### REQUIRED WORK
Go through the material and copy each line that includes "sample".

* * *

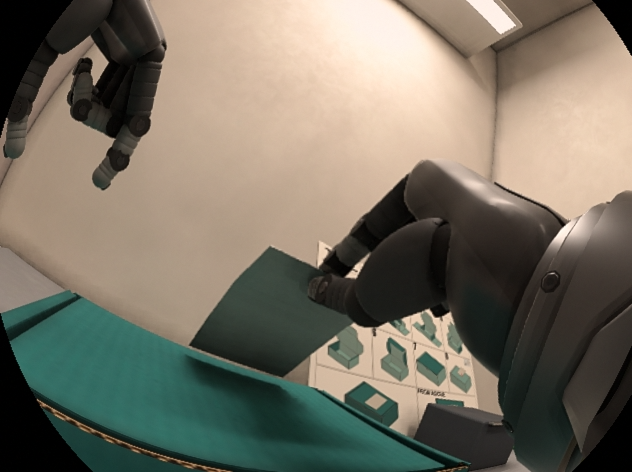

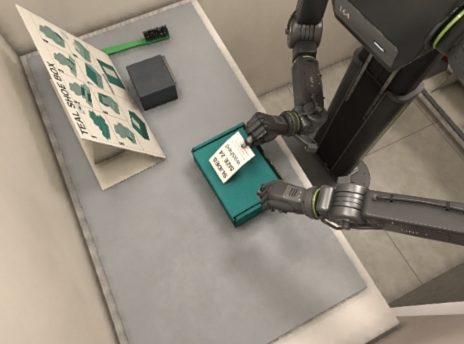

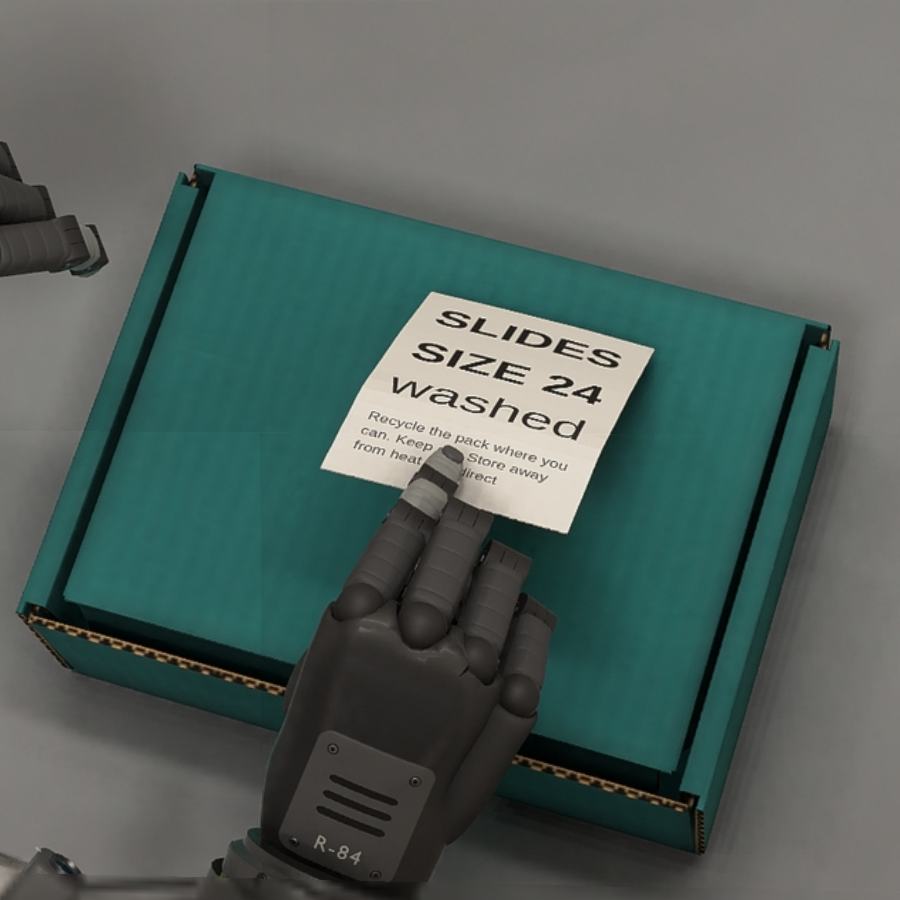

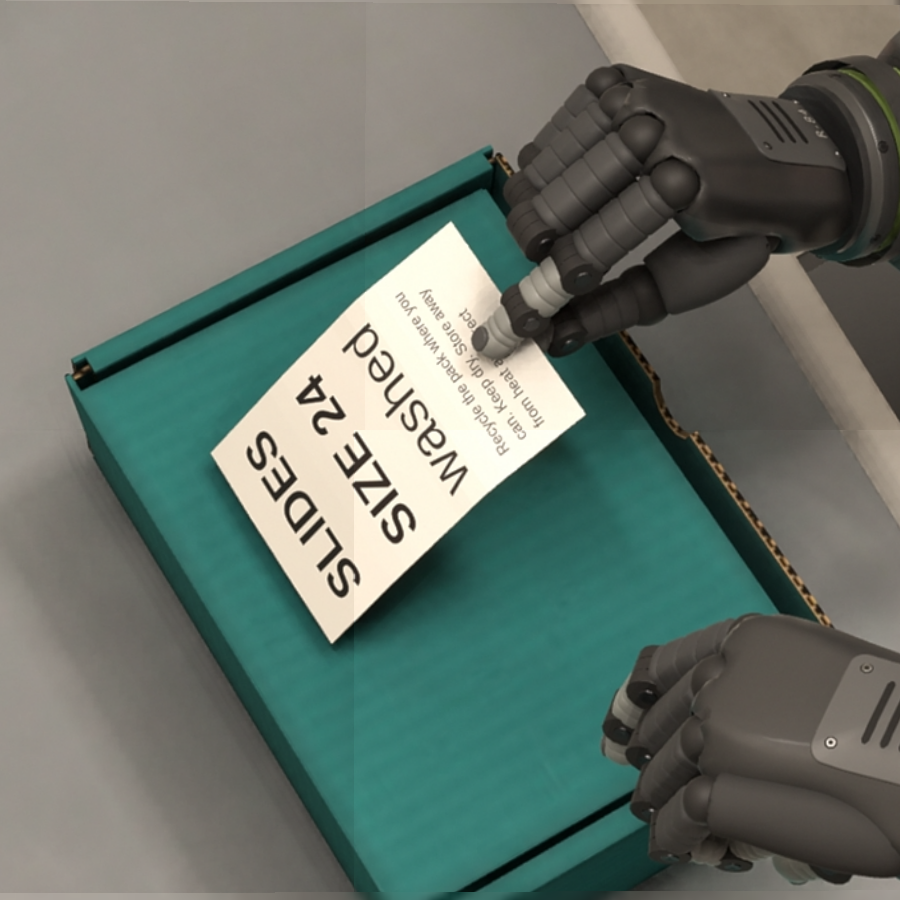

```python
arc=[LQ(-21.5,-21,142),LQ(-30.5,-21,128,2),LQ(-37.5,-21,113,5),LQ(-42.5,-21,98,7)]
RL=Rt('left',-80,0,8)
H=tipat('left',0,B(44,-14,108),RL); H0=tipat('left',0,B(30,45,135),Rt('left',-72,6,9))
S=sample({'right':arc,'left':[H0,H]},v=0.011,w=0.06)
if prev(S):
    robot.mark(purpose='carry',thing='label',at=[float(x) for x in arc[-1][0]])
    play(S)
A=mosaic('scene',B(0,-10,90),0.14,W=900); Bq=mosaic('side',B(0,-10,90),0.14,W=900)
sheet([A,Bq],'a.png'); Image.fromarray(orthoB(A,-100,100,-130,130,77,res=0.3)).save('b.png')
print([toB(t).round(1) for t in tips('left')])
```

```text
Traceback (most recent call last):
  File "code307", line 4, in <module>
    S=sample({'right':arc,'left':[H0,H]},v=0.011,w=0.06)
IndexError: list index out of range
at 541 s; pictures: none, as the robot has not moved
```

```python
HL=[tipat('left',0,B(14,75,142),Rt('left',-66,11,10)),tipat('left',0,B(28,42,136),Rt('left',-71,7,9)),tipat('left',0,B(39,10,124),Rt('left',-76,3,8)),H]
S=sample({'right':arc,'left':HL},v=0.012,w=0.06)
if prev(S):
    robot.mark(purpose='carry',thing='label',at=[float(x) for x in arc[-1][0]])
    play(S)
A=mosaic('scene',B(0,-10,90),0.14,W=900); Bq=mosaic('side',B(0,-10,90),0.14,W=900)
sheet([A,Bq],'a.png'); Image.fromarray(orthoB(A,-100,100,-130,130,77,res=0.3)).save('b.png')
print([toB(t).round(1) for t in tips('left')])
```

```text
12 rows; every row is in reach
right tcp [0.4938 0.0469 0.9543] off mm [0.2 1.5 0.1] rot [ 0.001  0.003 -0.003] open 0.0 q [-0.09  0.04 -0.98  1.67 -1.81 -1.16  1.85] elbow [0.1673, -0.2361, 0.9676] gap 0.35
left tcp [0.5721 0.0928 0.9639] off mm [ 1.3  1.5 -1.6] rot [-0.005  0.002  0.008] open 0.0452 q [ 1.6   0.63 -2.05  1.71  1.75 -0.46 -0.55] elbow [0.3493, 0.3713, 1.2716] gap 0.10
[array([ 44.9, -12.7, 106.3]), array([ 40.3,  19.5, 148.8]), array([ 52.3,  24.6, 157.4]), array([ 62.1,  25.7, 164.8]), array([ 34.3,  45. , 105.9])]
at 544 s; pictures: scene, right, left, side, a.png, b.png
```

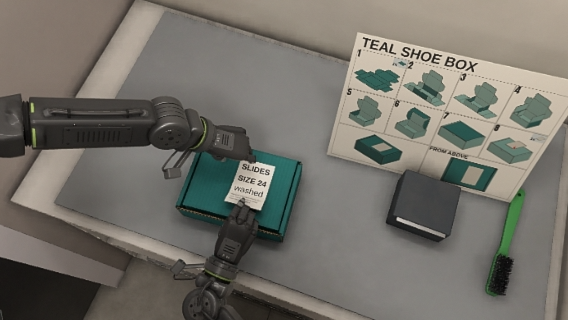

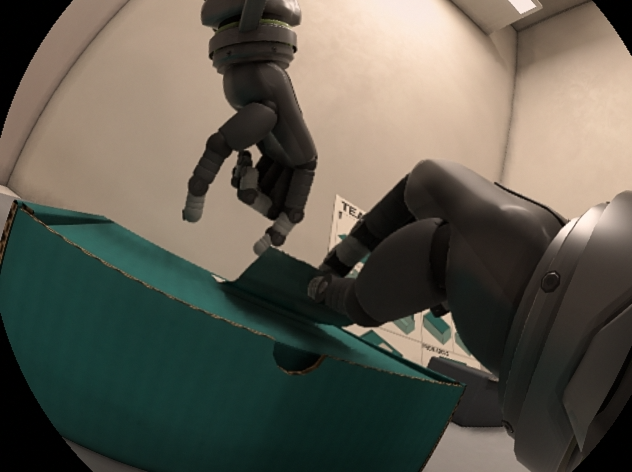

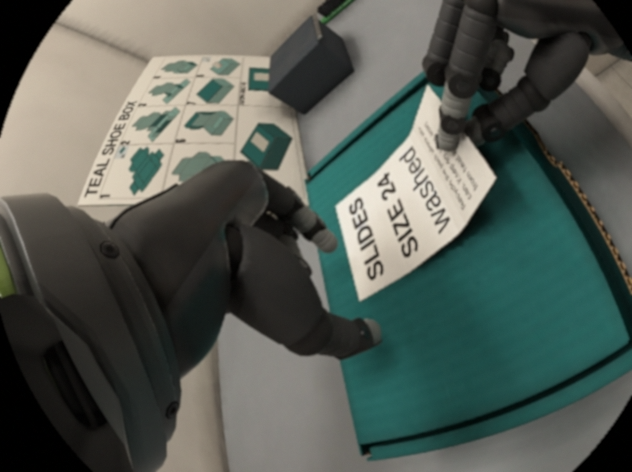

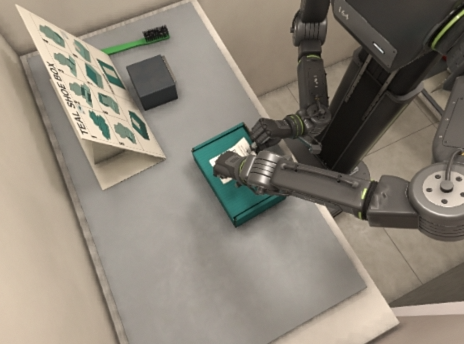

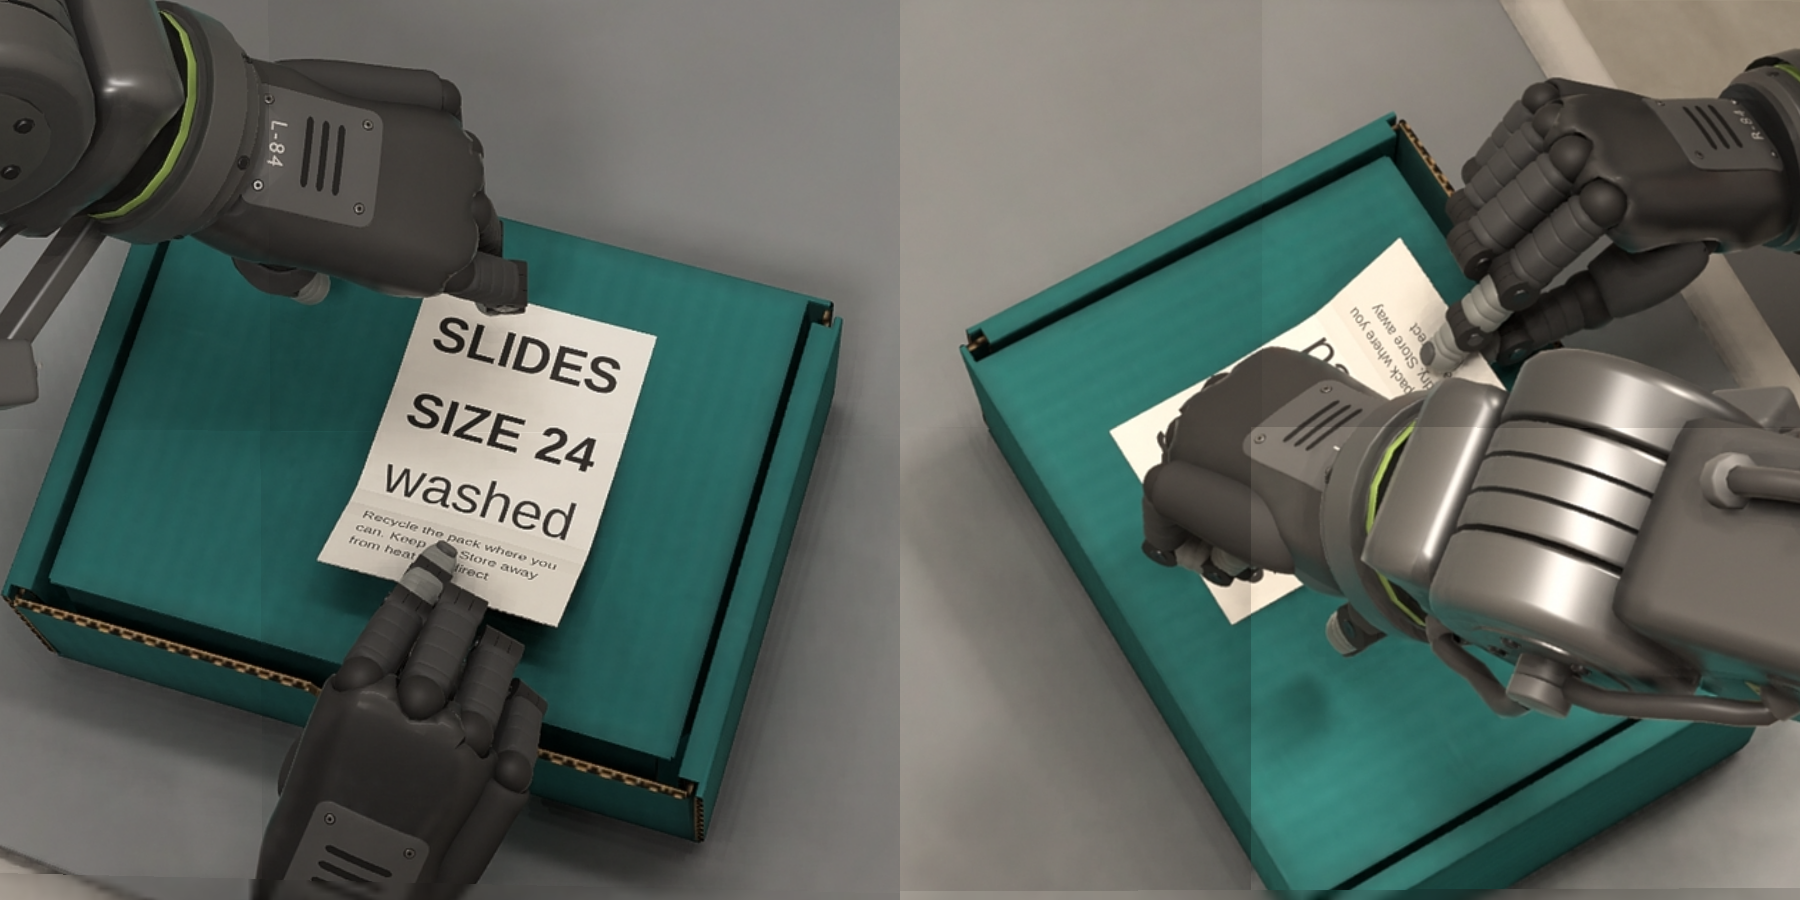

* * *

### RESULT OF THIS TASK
S=sample({'right':arc,'left':[H0,H]},v=0.011,w=0.06)
    S=sample({'right':arc,'left':[H0,H]},v=0.011,w=0.06)
S=sample({'right':arc,'left':HL},v=0.012,w=0.06)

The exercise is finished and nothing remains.